Getting pleasure from your kids shouldn’t be your primary motive.

But I think it goes even deeper. I think it goes to the heart of our reasons for having children. I recently heard a story about a family with a number of handicapped children. There is no doubt that these children are a tremendous source of joy (as are all children). There is also no doubt that they are a tremendous source of pain and frustration and hard work (as are all children). When the father spoke at one son’s Bar Mitzvah, he addressed this issue of motivation. “We make the mistake,” he suggested, “of thinking that we have children in order to schep nachas (get pleasure). We have them in order to give.”

This is a profound point. This father doesn’t mean that he doesn’t get pleasure from his family; he means that shouldn’t be your expectation or motive. And that the pleasure is not a temporary superficial one but the deeper one of developing your capacity to give.

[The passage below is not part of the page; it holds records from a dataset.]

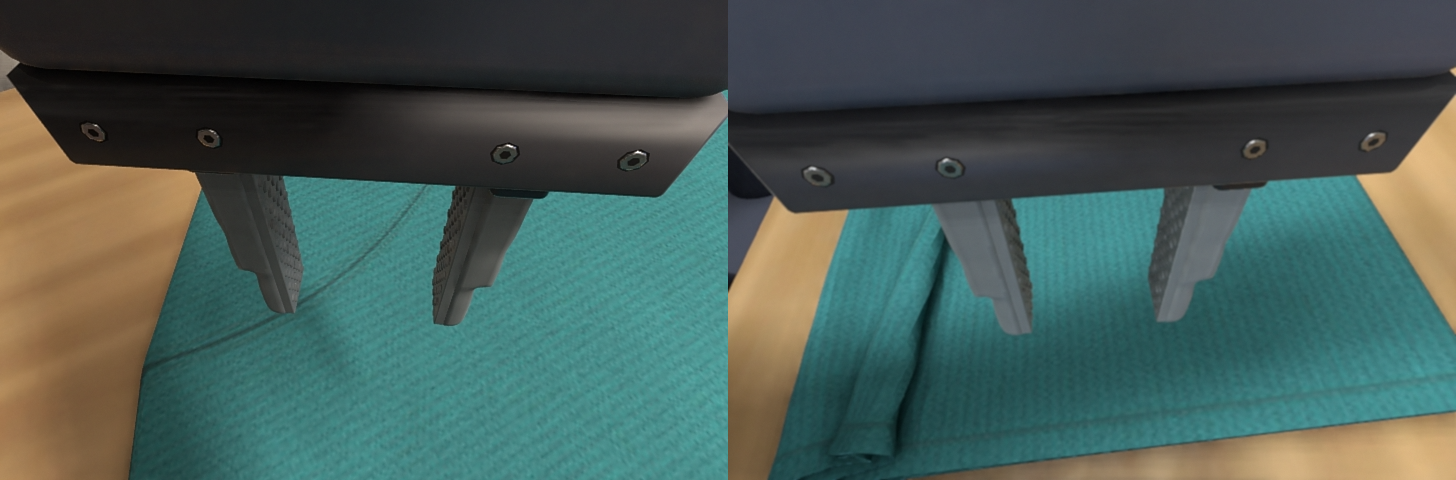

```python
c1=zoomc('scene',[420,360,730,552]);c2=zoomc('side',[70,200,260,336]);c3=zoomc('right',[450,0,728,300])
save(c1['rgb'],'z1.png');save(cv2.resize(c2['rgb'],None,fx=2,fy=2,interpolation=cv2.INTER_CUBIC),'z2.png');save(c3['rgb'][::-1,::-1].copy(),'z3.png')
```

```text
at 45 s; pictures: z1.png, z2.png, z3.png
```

Children teach us about selfless giving. We may not get back. The nachas may be elusive or fleeting. But we are not doing it for ourselves. We are doing it for them. We are doing our best to create emotionally healthy adults with a strong moral compass and a connection to the Almighty. That is our job. That is our goal. That, if any, is our reward.

They may not take care of us in our old age (although we have had, thank God, some offers!), they may not go to Harvard to start a successful business or present us with perfectly groomed and well-behaved grandchildren. It doesn’t matter. We have learned what it means to truly give – when the exhaustion is overwhelming, when you need to rush to the emergency room in the middle of the night of hold your child in the hospital day by day, when you have to steer them through the treacherous emotional waters of friendships, leaving home, marriage…when you have to dig deep to understand a child who is so unlike you, to have compassion for the struggles you never experienced.

We learn the most about ourselves and our relationships with others through our children; often the child who is the least familiar teaches us the most important lessons. We learn about our capacity to love. We expand our ability to give. This is the true reason for children, the true gift and the true pleasure.

If we focus on that I don’t know how anyone could possibly say that our children have not enriched our lives and made us happier. A friend told me recently that she really wished she’d had more children (she has two beautiful daughters). No one has ever told me they wished they had less.